Such a hostile display towards a French aristocrat who was highly esteemed at court could only have one outcome, and by the time they received news of the impending peace after reaching New York on the morning of 8 February Kergariou had already demanded satisfaction and Russell had made it clear that he was only too ready to offer it. The British captain’s official letter praised the skill and bravery of his opponent, but it was venomous in its denunciation of Kergariou’s character; indeed, such was the tone of the letter that in view of the looming peace the authorities decided not to release it to the press.

Suffice to say there were many arguments and counter arguments regarding the errant flags. Notwithstanding the dispute over whether the British colours at the ensign staff should have been lowered before the Sibylle attempted to ram the Hussar, to Russell’s mind the flying of a flag of distress had been a deliberate ruse to entrap him, because such a signal was regarded as one that could not humanely be ignored and was certainly one that could not to be used to deceive an enemy. According to Russell the signal of distress had also continued to fly for a good thirty minutes after the opening of the engagement, and he rejected out of hand Kergariou’s excuse that the flag had become stuck. The French contended that nobody could possibly have considered the hoisting of colours in the main shrouds to be an identifier of nationality, and that as the English colours at the ensign staff had been hauled down before any cannon had been fired no laws had been broken. To this the British responded that if Kergaiou had considered the flag in the main shrouds to be insignificant then why had he hoisted it at all?
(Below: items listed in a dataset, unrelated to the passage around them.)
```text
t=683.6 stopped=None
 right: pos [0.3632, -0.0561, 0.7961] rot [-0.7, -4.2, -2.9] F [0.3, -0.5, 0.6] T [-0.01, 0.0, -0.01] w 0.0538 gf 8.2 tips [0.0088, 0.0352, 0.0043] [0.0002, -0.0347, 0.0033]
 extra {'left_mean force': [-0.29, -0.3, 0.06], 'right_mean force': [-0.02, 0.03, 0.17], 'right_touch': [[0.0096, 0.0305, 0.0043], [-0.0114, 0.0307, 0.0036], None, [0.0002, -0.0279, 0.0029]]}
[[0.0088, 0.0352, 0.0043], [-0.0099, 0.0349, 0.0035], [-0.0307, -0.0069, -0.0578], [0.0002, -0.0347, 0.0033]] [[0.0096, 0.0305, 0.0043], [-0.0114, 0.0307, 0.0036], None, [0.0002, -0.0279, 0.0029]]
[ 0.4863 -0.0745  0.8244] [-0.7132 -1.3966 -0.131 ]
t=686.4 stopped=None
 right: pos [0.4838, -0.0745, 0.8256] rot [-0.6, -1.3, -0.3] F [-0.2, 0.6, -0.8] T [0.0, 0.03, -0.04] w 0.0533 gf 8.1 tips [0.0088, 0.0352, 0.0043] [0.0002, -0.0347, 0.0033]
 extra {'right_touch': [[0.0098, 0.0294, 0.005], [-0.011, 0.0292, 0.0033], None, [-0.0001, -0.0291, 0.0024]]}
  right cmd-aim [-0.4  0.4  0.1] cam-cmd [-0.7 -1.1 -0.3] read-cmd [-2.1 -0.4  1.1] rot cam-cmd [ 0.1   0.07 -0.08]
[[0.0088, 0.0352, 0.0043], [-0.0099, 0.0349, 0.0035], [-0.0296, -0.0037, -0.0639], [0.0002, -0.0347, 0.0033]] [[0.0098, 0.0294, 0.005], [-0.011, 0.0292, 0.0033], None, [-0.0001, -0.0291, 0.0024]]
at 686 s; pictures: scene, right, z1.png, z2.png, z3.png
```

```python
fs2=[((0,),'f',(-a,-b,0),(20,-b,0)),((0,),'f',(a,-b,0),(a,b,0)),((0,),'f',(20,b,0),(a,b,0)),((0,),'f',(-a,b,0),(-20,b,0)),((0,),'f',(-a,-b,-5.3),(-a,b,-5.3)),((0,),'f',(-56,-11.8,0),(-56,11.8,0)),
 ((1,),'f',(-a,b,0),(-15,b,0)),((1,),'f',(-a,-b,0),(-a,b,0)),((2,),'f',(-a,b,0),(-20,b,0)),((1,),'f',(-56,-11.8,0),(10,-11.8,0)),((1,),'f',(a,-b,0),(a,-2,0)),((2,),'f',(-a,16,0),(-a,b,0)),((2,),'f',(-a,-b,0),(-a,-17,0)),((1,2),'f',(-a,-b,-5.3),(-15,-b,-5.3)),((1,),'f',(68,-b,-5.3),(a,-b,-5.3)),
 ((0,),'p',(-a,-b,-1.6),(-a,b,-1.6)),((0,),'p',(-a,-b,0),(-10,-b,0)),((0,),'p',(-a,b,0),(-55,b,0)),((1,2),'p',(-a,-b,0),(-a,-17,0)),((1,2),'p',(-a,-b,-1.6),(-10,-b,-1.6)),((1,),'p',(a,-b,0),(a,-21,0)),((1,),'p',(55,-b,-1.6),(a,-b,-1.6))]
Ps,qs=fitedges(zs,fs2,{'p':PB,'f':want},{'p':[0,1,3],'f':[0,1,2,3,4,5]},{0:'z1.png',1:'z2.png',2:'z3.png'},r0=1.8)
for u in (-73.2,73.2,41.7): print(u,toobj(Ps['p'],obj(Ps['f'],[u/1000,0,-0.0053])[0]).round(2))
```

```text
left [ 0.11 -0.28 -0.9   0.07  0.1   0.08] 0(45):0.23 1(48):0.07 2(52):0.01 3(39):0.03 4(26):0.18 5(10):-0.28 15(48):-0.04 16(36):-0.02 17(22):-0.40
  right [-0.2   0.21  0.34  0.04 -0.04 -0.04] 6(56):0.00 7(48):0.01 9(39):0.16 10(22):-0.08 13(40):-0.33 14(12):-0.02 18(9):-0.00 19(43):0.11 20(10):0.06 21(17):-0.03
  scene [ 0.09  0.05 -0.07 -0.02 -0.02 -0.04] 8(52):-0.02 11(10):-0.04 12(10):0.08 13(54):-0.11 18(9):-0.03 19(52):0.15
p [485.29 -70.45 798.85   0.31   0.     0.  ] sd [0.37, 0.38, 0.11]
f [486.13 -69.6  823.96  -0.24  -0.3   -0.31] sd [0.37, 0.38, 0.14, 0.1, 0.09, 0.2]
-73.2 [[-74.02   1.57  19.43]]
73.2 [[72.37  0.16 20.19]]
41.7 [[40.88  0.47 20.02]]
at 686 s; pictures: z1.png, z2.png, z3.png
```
Whatever the rights and wrongs of the argument the two men did not in the event meet on the field of honour, for when Russell raced to France at the end of the war upon hearing that his erstwhile enemy had been found innocent of any deception by a court martial, he found that Kergariou had already gone beyond the Pyrenees to recover from his wounds. At Calais, Vice-Admiral Marriot Arbuthnot, learned of the outraged captain’s intentions and persuaded Russell that he should return to England, and with no knowledge of Kergariou’s exact whereabouts this he was eventually obliged to do.

As for the two ships involved in the engagement, they had seen their last employment as men-of-war, for when the Hussar returned to England in the early summer she was paid off and later sold out of the service, whilst the Sibylle ended up in the breakers yard just a year after her capture by Captain Russell.